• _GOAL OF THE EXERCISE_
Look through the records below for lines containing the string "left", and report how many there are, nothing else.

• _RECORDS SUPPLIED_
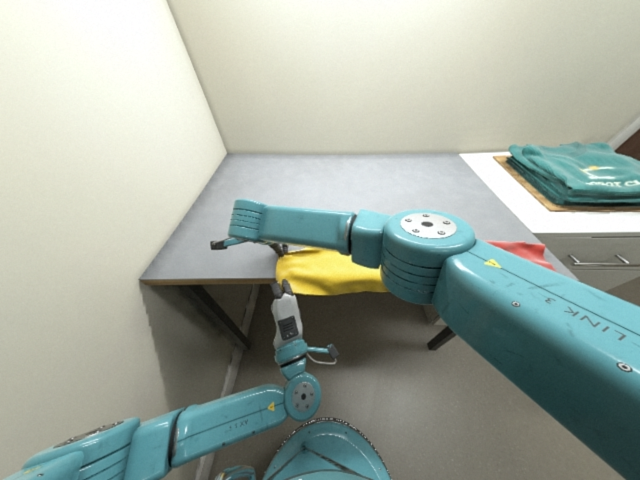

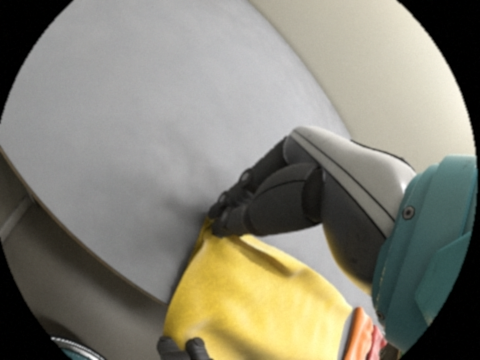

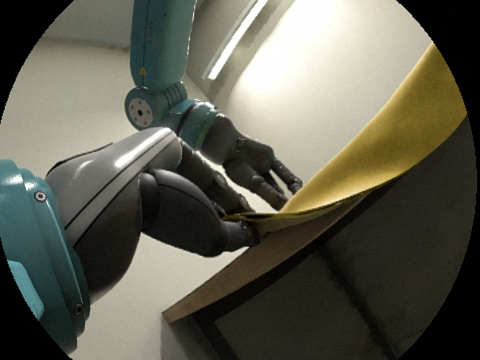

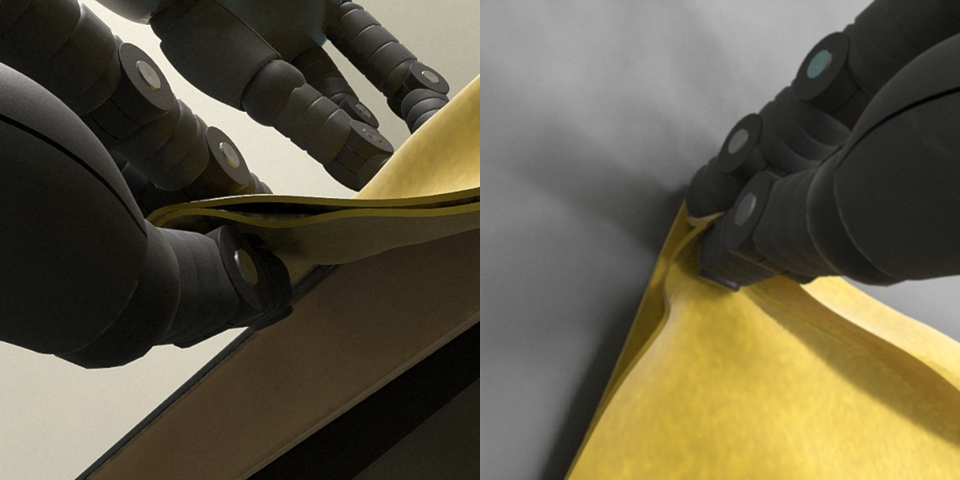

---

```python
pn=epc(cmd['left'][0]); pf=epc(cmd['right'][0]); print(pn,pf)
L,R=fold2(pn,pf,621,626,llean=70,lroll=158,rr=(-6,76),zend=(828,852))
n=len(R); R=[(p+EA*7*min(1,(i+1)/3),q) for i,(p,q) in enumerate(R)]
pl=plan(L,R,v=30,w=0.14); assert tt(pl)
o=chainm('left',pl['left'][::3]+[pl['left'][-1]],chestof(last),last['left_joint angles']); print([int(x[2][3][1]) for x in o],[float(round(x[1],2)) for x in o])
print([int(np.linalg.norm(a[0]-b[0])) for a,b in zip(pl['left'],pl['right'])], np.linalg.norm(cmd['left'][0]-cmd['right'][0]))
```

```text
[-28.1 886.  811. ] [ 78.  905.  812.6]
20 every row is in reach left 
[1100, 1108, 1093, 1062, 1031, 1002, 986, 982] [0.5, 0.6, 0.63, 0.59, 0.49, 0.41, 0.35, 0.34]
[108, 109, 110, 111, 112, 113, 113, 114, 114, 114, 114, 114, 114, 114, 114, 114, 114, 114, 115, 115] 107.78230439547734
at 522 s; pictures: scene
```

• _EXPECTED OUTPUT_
4